I think it is possible to just subtract indexes

function mapOrder(order, key) {
  return function(a, b) {
    return order.indexOf(a[key]) - order.indexOf(b[key]) // ascending order
  }
}

e.g.

function sortOrder(order) {
    return function(a, b) {
    return order.indexOf(a) - order.indexOf(b)
    }
}

const arr = ['a', 'b', 'c', 'b', 'c', 'a']
const order = ['a', 'b', 'c']

[...arr].sort(sortOrder(order)) // ["a", "a", "b", "b", "c", "c"]

@ArtemeeSenin it doesn't play well with non-existant values. At least for my use case.

with an array like this ['e', 'a', 'b', 'g', 'c', 'h', 'b', null, 'c', 'i', 'a', 'd'],
it gives ['e', 'g', 'h', null, 'i', 'd', 'a', 'a', 'b', 'b', 'c', 'c']

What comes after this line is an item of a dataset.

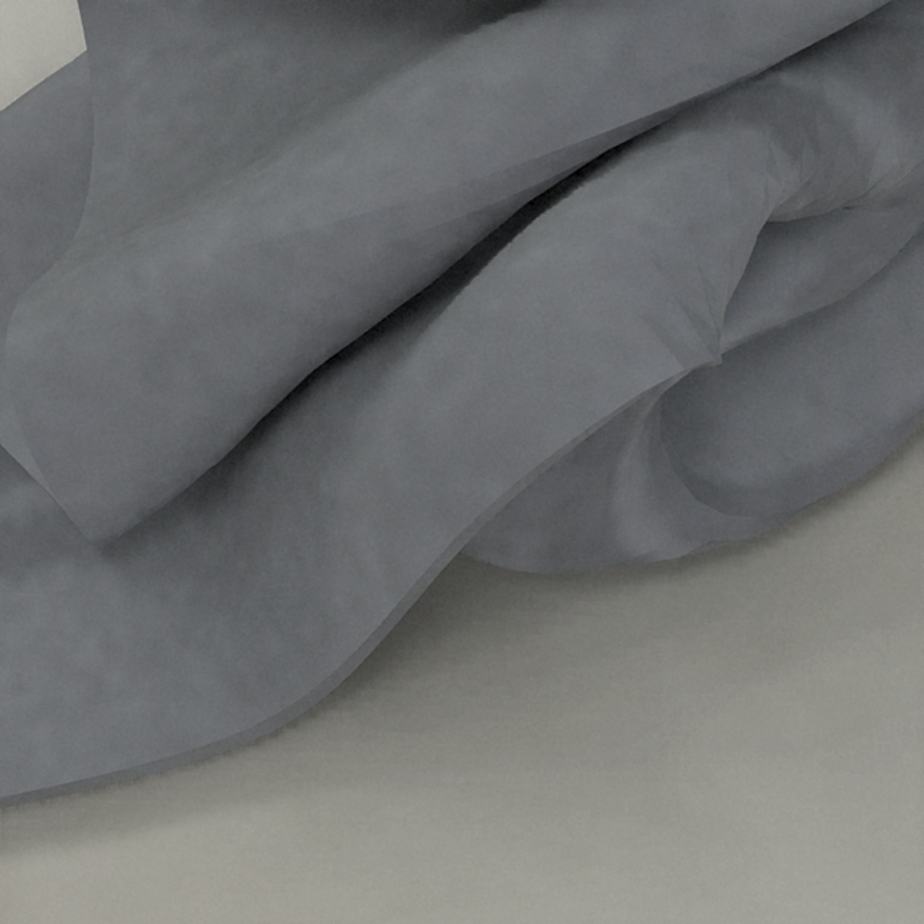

But I would expect to have all unknown stuff at the end, sorted ascendingly. but here it just stack them off in front

I made this based off of the OP.
This will sort according to your specified order. It will also sort and add unknown items to the end (a feature the original should've included).

/**
 * Order an array of objects by another array.
 * @param  {array} array The array of objects to sort.
 * @param  {array} order The array of property names to order the objects by.
 * @param  {string} property The property name to use as a sorting target.
 */
function mapOrder(array, order, property) {
    let ordered = [], unordered = [];

    // Iterate over each item in the supplied array of objects, separating ordered and unordered objects into their own arrays.
    array.forEach((item) => {
    if (order.indexOf(item[property]) === -1) {
        unordered.push(item);
    } else {
        ordered.push(item);
    }
    });

    // Sort the ordered array.
    ordered.sort((a, b) => {
    a = a[property], b = b[property];

    if (order.indexOf(a) < order.indexOf(b)) {
        return -1;
    } else {
        return 1;
    }
    });

    // Sort the unordered array.
    unordered.sort((a, b) => {
    a = a[property], b = b[property];

    if (a < b) {
        return -1;
    } else if (a > b) {
        return 1;
    } else {
        return 0;
    }
    });

    // Append the sorted, non-ordered array to the sorted, ordered array.
    ordered.push(...unordered);

    return ordered;
}

why not use

function mapOrder(array, order, key) {
    return array.sort((a, b) => 
        order.indexOf(a[key]) > order.indexOf(b[key]) ? 1 : -1
    );
}

why not use

export function mapOrder(array, order, key) {
    array.sort((a, b) => {
        order.indexOf(a[key]) > order.indexOf(b[key]) ? 1 : -1;
    });
    return array;
}

@TheOneWayTruth u just copy author solution and forgot about return of order comparison. U solution does not work.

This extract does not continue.